Ketchikan, Alaska - Ketchikan sky-gazer and photograper Karla Hayward captured an image of Comet McNaught, perhaps the brightest comet in the past 30 years, as it made an appearance over Ketchikan on January 11th before disappearing from view.

This unexpected comet is a relative newcomer to our solar system and was discovered by Australian Robert McNaught on August 7, 2006 from his observatory in New South Wales.

As Comet McNaught headed Friday towards its closest approach to the Sun, it disappeared from view for earthbound observers, becoming lost in the Sun's glare. That's where SOHO comes in. Poised in space between the Earth and Sun, SOHO ceaselessly watches the Sun and objects that pass nearby.


jpg Comet McNaught Visible From Ketchikan

Comet McNaught as photographed from the lookout on North Tongass Thursday night.
Photograph by Karla Hayward


Comet McNaught will pass within a fifth of the distance between the Earth and the Sun. As the comet approaches the Sun, the amount of dust and gas it releases will increase dramatically, causing the comet to become extremely bright. "This might become the brightest comet SOHO has ever seen," says Bernhard Fleck, SOHO Project Scientist.

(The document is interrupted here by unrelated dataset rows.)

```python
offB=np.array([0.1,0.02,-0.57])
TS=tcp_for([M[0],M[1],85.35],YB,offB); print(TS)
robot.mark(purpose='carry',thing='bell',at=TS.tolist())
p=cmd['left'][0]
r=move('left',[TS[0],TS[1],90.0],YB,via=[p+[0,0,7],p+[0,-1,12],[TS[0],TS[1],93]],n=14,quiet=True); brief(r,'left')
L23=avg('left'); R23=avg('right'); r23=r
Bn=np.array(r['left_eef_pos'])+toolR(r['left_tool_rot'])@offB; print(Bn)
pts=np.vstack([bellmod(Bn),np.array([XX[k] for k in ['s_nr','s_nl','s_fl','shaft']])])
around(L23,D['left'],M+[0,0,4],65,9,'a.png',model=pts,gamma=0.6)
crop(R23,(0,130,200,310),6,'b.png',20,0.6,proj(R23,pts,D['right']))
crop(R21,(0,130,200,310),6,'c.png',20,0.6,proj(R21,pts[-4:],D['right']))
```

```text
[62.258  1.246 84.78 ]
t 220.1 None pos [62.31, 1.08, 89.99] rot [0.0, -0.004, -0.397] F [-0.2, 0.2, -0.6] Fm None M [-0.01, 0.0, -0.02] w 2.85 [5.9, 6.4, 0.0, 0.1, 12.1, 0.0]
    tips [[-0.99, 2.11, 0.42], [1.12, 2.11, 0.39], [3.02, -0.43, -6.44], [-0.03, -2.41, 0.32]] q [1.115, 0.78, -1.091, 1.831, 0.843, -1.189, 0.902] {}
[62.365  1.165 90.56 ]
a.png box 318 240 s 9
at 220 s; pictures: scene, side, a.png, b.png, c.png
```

The material ejected from the comet forms the tails. There are two tails, the dust tail and the gas - or ion - tail. The dust tail is the brighter and is formed by the intense sunlight forcing dust particles away from the comet. The solar wind, a constant stream of material flowing from the Sun, drags ionized gas from the comet to create the ion-tail.

Researchers Karl Battams and Jeff Morrill at the Naval Research Laboratory in Washington, DC are planning colour filter observations of these two comet tails. "Close to the Sun the ion and dust tails move apart, a phenomenon that is often difficult to observe from the Earth. By measuring the ion-tail angle we can get information about the solar wind speed very close to the Sun," says Morrill.

Comet McNaught is moving through space on an inclined orbit. This will carry it above the Sun's north pole and across the Sun's equator, a place where there is a reversal of the magnetic properties of the solar wind. Crossing this boundary could cause the comet's ion-tail to fragment. Observations of such events are generally very rare, so SOHO's images of comet McNaught constitute an exciting opportunity for scientists.

After SOHO's work is finished, the comet will emerge from the Sun's glare and become visible again to earthbound sky watchers in the Southern Hemisphere. "It could become a really bright object in the twilight sky," says Fleck. The ghostly veils of a bright comet are amongst the most spectacular of sights that can be seen in the night sky.

Comet McNaught (C/2006 P1) is passing by the sun this weekend. At closest approach it will be 0.17 AU (25 million km) from the sun. For comparison, Mercury is more than twice as far away, 0.38 AU (57 million km). Solar heating continues to puff up the comet, making it the brightest comet in more than 30 years.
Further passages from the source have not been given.